Acesso desigual ao mercado e à justiça

Um aspeto particular das novas leis agrícolas da Índia, a eliminação de uma agência de intermediários regulamentada pelo Governo das vendas de colheitas, provavelmente terá resultados diferentes para as mulheres e para os homens.

O governo indiano diz que um mercado mais livre permitirá que os agricultores vendam ou comprem produtos agrícolas em qualquer lugar do país, ajudando-os a obter um preço melhor. Mas a entrincheirada desigualdade de género torna as agricultoras indianas muito menos capazes de viajar do que os homens, daí o seu acesso aos mercados poder ser agora limitado.

As reformas agrícolas da Índia também podem prejudicar a capacidade das mulheres de resolver disputas agrícolas.

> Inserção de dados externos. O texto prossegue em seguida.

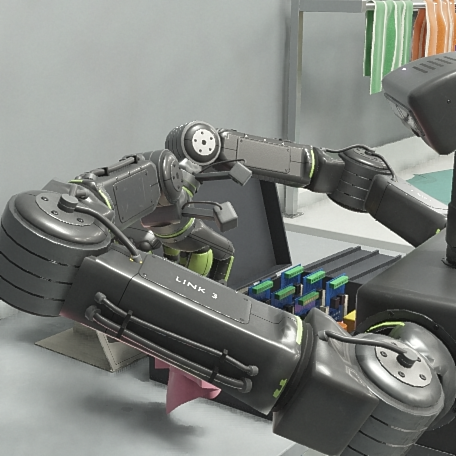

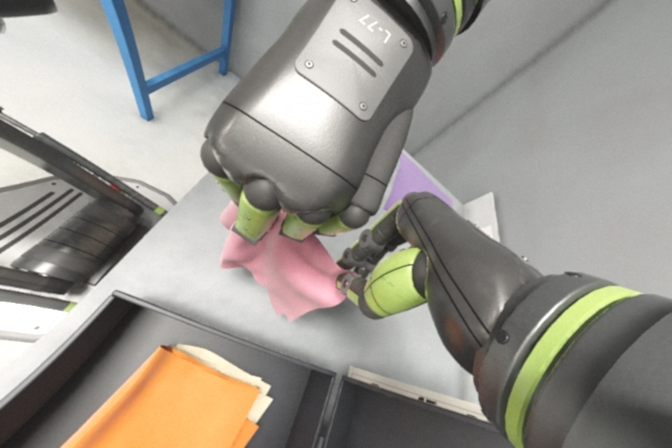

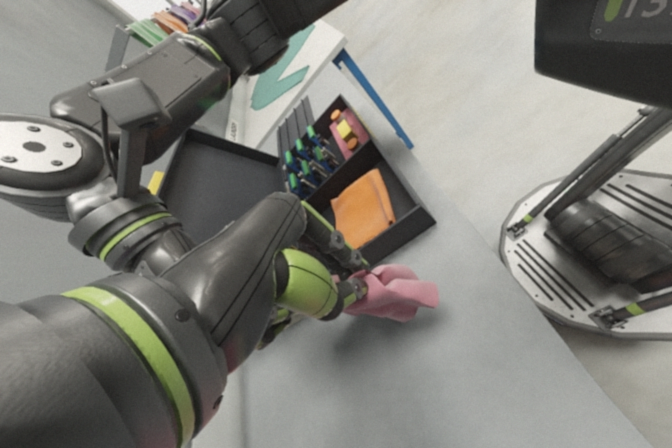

Sob as novas leis, os problemas entre os agricultores e comerciantes ou empresas do agronegócio seriam resolvidos por um novo conselho agrícola, não pelos tribunais locais como é feito agora.

O acesso das mulheres ao sistema legal na Índia já é limitado. Mas daqui para a frente, se as empresas do agronegócio entrarem com uma ação numa jurisdição distante, as agricultoras que não têm acesso a transporte e dinheiro para viajar estariam em desvantagem ainda maior.